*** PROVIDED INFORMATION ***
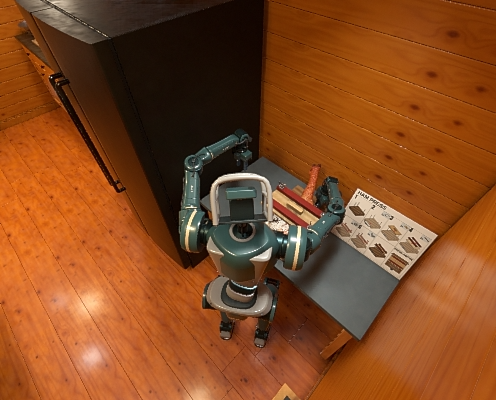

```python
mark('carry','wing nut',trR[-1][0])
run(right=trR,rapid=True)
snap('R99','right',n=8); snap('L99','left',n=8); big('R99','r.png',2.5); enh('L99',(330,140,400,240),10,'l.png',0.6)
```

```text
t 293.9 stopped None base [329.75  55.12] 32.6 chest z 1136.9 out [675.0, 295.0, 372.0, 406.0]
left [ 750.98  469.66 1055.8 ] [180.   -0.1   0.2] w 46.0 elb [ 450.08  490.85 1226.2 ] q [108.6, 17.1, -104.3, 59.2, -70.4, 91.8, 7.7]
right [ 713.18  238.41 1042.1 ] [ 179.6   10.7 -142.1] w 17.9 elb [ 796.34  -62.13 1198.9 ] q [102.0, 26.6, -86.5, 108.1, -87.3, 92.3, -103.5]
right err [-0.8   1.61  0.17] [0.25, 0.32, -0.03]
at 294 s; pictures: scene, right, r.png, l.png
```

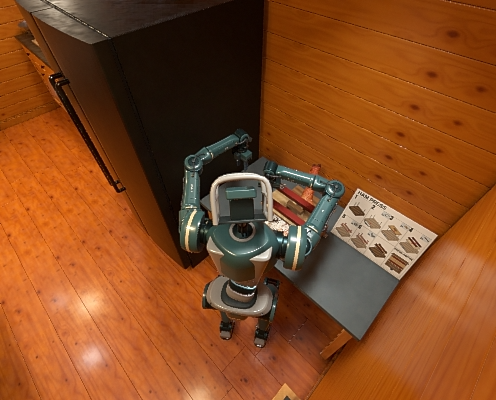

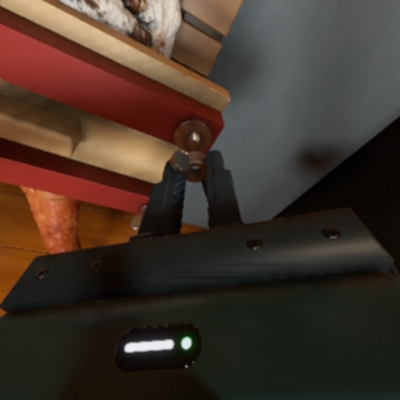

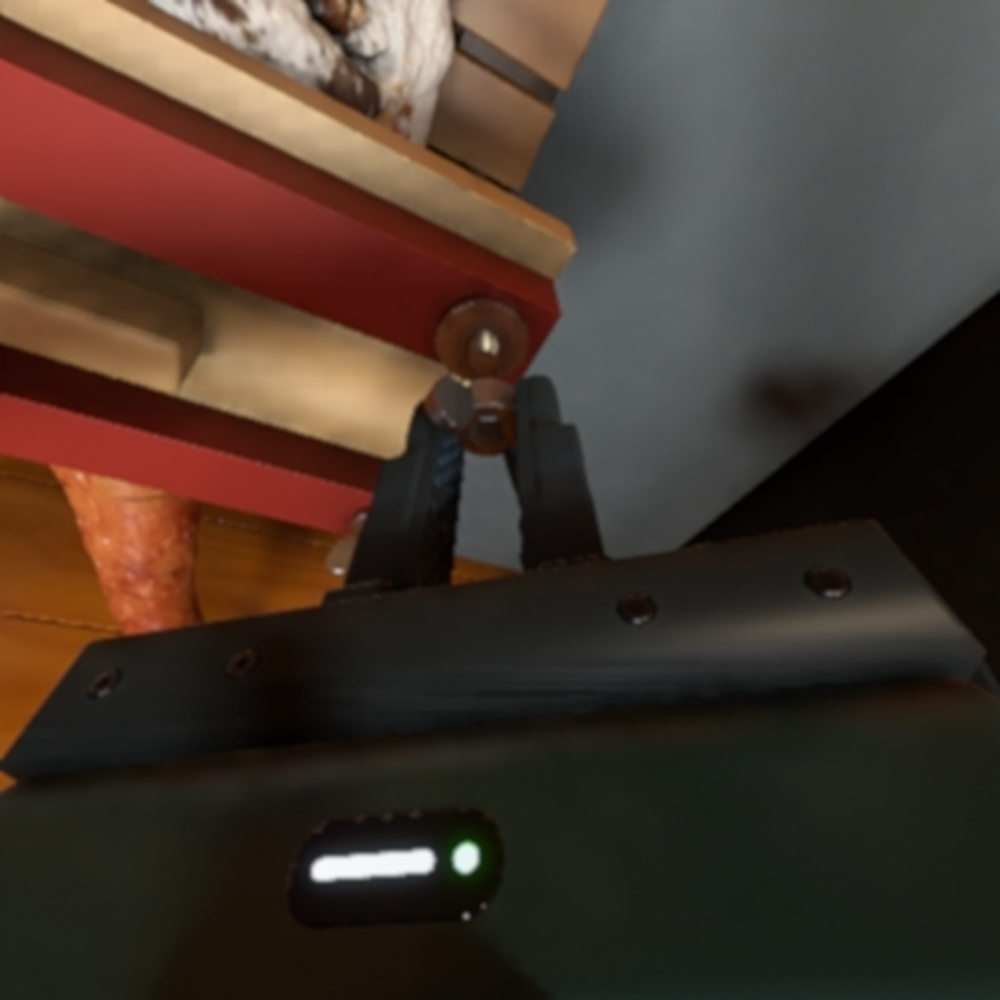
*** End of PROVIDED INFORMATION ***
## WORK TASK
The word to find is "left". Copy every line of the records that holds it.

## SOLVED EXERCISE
snap('R99','right',n=8); snap('L99','left',n=8); big('R99','r.png',2.5); enh('L99',(330,140,400,240),10,'l.png',0.6)
left [ 750.98  469.66 1055.8 ] [180.   -0.1   0.2] w 46.0 elb [ 450.08  490.85 1226.2 ] q [108.6, 17.1, -104.3, 59.2, -70.4, 91.8, 7.7]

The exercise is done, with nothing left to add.